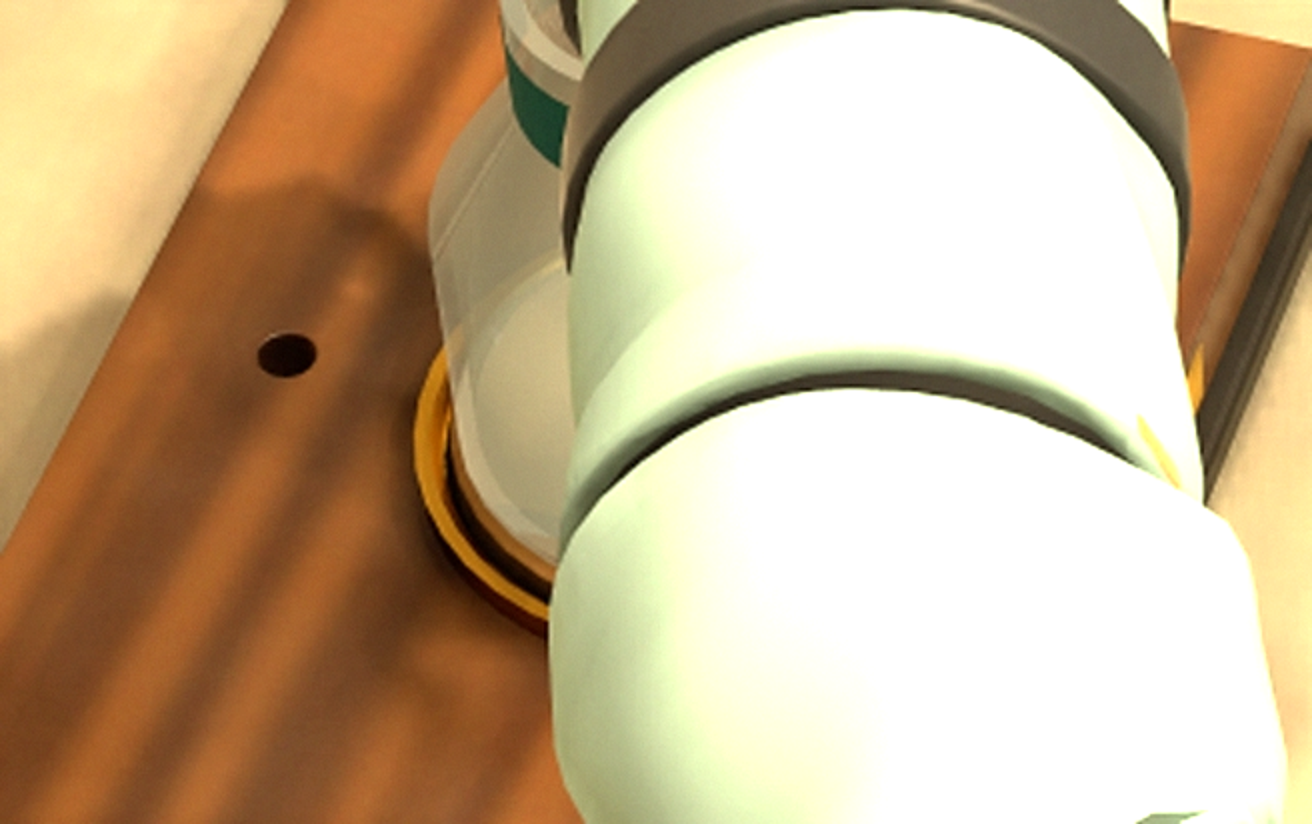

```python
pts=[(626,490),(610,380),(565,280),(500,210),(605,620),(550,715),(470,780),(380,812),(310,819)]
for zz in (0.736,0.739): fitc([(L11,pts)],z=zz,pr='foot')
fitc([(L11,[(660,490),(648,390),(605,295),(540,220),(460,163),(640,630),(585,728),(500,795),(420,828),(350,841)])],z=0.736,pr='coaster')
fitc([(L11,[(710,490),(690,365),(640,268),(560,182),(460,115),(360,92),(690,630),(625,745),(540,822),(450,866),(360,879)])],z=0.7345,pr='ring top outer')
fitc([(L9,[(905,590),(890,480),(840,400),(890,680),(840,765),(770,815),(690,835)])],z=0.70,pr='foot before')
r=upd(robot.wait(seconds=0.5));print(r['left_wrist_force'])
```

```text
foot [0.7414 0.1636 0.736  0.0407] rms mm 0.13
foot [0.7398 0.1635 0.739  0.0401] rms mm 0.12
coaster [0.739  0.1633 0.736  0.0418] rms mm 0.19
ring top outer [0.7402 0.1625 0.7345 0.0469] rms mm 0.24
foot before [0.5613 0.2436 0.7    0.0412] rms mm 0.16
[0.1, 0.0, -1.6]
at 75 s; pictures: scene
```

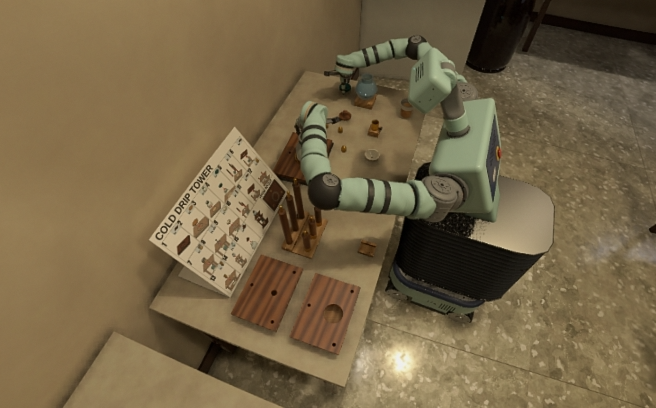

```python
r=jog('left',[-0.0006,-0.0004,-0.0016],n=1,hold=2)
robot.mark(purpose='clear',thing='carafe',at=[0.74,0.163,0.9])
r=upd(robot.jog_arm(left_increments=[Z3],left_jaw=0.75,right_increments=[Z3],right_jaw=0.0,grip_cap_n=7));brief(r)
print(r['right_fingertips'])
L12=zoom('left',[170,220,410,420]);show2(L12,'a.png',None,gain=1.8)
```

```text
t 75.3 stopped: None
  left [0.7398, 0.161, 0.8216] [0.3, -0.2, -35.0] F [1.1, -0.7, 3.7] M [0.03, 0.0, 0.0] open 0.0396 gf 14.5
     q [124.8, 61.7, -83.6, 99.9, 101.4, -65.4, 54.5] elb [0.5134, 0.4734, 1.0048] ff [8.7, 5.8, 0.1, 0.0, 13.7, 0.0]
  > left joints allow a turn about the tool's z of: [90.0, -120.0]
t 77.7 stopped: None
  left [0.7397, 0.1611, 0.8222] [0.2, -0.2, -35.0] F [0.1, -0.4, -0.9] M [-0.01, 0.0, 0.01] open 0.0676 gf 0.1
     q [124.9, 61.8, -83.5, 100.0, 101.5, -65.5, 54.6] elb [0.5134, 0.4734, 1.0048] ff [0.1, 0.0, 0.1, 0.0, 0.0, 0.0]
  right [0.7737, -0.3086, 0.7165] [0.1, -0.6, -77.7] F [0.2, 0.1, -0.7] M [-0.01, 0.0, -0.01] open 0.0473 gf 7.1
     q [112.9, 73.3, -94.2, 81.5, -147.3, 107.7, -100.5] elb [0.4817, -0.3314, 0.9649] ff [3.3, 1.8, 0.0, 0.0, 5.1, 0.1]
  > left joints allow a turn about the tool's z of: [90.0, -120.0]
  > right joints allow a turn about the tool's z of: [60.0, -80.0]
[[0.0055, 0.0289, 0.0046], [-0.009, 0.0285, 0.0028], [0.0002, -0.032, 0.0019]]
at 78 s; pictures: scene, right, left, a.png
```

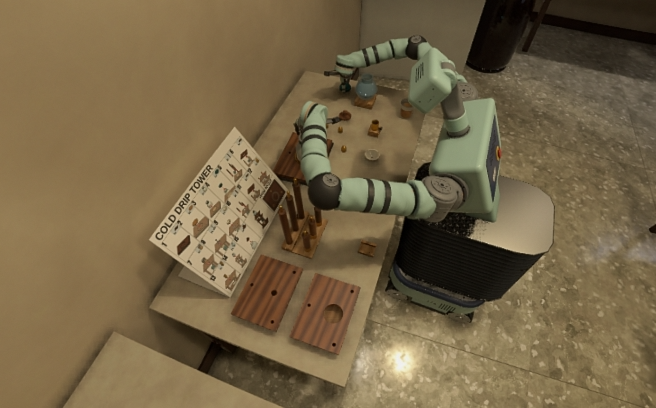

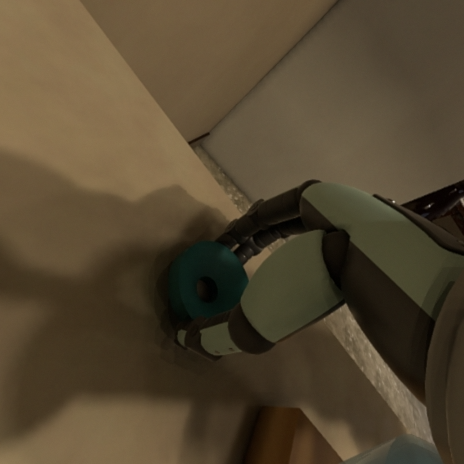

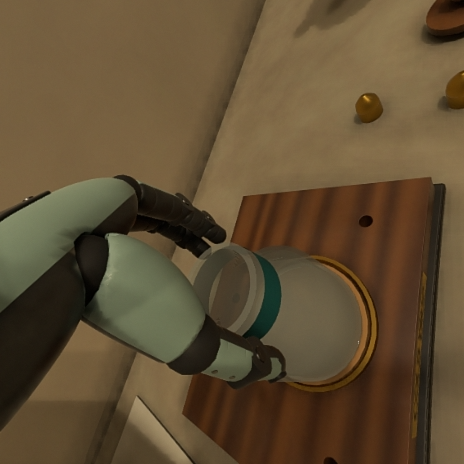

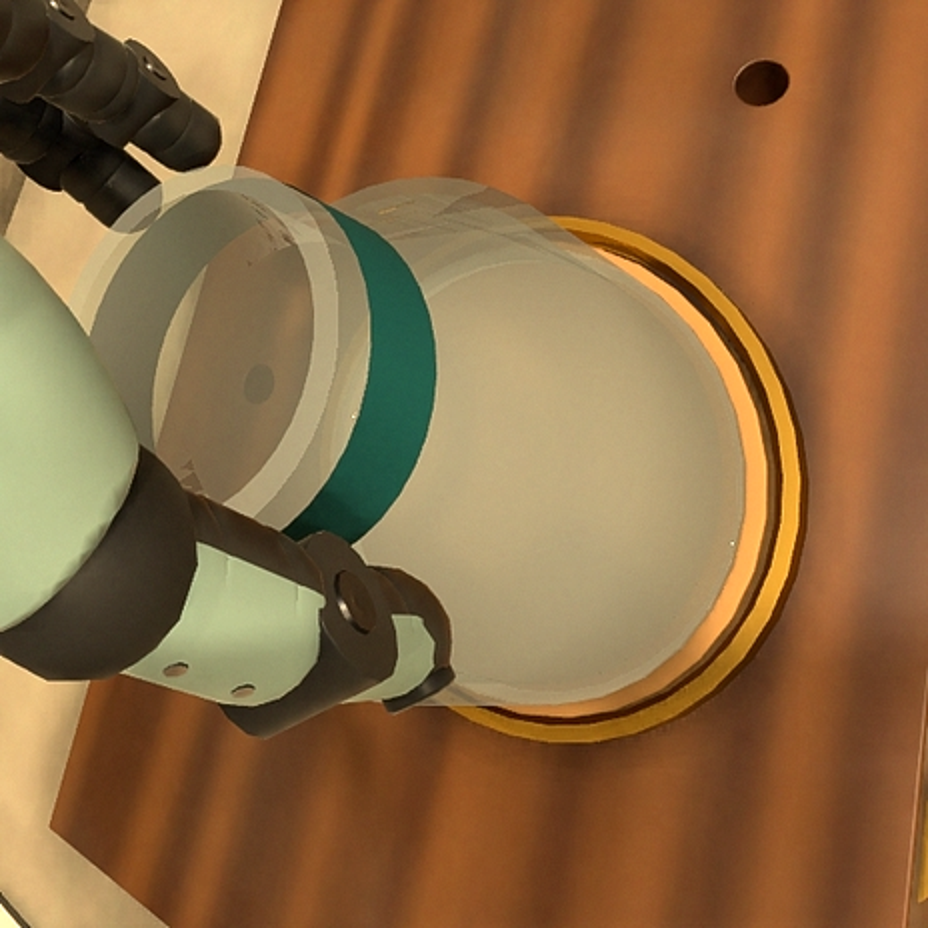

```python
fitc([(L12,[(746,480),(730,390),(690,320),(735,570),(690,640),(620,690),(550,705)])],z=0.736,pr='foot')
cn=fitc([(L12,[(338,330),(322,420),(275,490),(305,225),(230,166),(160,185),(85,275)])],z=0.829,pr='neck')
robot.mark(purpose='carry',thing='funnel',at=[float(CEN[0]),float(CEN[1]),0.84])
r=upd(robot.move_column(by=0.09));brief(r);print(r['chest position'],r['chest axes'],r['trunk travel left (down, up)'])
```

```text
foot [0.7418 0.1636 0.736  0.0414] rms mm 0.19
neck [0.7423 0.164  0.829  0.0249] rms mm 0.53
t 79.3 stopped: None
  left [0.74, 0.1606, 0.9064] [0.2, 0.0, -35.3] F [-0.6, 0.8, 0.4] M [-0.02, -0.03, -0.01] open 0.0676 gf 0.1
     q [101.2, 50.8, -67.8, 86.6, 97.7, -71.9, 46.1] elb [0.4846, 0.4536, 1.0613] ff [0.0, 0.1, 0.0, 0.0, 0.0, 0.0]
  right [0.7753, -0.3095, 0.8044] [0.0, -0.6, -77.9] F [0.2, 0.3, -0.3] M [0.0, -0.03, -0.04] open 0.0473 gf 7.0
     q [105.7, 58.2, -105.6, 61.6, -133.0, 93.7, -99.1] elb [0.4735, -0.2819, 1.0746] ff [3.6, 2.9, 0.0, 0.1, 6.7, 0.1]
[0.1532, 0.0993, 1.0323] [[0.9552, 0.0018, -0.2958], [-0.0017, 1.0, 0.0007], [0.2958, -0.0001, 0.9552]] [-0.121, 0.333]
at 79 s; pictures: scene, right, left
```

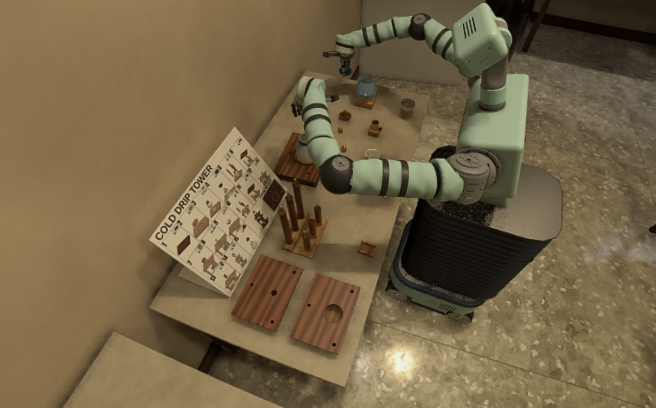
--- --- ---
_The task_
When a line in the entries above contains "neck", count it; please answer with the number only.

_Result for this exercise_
2